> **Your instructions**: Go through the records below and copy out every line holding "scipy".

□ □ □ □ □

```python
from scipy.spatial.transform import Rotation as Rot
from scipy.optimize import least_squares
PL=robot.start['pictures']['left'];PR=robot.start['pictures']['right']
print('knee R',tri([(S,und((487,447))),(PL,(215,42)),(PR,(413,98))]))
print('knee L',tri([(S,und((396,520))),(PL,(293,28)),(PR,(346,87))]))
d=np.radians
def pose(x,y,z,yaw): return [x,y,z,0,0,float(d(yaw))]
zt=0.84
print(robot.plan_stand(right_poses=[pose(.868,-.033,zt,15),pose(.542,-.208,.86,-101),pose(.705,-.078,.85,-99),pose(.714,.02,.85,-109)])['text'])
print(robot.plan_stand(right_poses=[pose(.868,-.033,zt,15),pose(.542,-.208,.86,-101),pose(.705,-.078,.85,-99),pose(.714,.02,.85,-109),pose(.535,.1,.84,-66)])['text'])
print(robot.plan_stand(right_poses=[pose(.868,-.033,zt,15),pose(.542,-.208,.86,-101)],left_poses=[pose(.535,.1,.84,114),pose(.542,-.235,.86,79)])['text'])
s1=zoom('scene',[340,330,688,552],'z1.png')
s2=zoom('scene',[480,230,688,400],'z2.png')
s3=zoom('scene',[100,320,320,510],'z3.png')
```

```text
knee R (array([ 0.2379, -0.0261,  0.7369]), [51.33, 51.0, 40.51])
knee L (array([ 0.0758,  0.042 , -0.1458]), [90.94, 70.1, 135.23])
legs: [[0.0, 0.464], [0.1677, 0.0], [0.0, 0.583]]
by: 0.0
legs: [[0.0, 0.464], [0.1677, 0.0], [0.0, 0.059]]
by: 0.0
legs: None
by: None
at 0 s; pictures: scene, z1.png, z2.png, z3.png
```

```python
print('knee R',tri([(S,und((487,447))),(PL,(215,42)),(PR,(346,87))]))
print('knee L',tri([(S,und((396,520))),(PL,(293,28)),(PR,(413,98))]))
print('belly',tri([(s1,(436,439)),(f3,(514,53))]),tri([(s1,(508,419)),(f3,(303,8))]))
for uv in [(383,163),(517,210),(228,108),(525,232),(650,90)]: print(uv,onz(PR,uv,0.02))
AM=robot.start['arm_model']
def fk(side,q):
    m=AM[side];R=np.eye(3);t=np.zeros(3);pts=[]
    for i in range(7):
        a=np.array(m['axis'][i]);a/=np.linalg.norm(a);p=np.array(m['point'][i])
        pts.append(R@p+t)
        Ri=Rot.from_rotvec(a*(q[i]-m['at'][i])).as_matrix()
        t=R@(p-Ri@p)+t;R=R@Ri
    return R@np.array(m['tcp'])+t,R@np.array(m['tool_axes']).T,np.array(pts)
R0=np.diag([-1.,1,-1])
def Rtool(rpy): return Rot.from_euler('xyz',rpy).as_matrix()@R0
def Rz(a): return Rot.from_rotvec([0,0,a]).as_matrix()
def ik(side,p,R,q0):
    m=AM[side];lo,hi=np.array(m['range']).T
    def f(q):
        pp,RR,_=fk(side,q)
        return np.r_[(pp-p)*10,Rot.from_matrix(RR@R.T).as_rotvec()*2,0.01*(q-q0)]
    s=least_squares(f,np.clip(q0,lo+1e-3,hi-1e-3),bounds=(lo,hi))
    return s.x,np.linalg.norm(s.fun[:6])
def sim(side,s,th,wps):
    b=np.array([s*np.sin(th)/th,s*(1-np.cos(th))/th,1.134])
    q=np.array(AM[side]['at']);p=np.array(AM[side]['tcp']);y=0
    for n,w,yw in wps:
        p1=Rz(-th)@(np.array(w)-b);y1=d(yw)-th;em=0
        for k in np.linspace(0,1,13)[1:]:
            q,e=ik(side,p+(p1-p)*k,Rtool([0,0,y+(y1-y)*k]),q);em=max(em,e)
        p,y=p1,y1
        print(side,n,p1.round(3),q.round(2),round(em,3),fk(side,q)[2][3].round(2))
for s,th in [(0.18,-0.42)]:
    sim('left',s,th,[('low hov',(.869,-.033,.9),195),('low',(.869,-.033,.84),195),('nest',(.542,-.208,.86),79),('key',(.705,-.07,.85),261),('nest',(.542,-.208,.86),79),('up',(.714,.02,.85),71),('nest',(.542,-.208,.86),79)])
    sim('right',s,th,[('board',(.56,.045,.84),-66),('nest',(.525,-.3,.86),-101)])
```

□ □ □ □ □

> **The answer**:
from scipy.spatial.transform import Rotation as Rot
from scipy.optimize import least_squares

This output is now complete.